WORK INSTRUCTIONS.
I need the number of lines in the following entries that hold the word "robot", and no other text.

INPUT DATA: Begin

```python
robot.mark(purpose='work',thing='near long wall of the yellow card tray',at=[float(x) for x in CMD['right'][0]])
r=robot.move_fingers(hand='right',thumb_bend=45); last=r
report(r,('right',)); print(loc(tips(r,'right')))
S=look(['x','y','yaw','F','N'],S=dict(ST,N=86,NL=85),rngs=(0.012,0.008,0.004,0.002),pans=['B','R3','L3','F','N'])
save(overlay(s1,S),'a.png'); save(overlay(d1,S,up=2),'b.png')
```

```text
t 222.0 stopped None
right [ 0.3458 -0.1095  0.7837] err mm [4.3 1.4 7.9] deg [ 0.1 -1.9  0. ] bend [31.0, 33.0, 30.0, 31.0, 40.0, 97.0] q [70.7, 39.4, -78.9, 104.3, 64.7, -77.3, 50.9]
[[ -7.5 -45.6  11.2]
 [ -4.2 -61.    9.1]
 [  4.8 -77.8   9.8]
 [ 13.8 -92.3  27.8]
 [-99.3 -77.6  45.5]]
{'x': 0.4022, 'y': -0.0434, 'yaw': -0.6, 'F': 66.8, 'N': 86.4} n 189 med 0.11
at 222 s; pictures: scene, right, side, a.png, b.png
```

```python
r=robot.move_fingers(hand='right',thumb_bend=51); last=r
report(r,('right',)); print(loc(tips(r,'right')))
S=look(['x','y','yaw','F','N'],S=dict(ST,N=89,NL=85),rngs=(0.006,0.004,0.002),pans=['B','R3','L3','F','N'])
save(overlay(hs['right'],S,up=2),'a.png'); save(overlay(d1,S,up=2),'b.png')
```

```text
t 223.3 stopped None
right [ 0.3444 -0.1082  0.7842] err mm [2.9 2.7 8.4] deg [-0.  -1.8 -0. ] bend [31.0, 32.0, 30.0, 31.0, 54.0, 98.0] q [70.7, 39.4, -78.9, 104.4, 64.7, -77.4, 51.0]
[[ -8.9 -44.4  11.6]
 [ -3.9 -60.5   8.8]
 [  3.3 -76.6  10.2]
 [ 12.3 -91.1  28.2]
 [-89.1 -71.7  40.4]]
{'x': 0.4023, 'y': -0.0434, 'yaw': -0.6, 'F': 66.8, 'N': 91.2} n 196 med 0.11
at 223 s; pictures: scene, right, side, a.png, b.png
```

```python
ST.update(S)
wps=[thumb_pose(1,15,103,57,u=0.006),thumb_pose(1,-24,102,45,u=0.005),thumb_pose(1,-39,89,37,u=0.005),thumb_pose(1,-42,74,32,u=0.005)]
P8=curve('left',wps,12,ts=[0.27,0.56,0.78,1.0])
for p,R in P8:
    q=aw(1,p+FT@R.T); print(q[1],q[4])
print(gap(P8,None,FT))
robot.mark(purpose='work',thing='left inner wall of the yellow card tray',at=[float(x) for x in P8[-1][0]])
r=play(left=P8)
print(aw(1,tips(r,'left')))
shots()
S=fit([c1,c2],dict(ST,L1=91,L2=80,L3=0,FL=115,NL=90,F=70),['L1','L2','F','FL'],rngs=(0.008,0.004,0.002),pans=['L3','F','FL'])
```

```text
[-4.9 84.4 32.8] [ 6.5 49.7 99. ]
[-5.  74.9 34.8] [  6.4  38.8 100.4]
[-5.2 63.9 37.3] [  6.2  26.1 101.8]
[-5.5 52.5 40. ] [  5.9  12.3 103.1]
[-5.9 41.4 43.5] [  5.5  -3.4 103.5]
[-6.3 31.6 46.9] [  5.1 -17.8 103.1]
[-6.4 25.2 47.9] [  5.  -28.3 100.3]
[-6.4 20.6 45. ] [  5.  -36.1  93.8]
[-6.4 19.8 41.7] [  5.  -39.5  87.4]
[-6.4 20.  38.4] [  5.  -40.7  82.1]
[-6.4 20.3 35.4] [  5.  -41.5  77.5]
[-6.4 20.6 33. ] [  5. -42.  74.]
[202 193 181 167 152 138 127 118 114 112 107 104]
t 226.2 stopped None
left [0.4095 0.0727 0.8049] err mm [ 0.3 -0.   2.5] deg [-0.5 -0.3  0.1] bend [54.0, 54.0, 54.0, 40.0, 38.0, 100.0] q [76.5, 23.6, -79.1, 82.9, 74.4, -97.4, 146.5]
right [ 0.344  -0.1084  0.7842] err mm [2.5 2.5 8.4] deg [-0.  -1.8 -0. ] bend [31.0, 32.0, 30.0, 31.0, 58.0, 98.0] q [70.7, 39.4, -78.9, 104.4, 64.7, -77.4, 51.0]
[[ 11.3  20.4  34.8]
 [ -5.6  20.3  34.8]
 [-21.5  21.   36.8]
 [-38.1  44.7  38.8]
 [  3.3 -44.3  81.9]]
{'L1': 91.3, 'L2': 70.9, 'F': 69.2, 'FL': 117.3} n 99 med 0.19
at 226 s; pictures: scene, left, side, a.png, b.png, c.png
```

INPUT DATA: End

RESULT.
4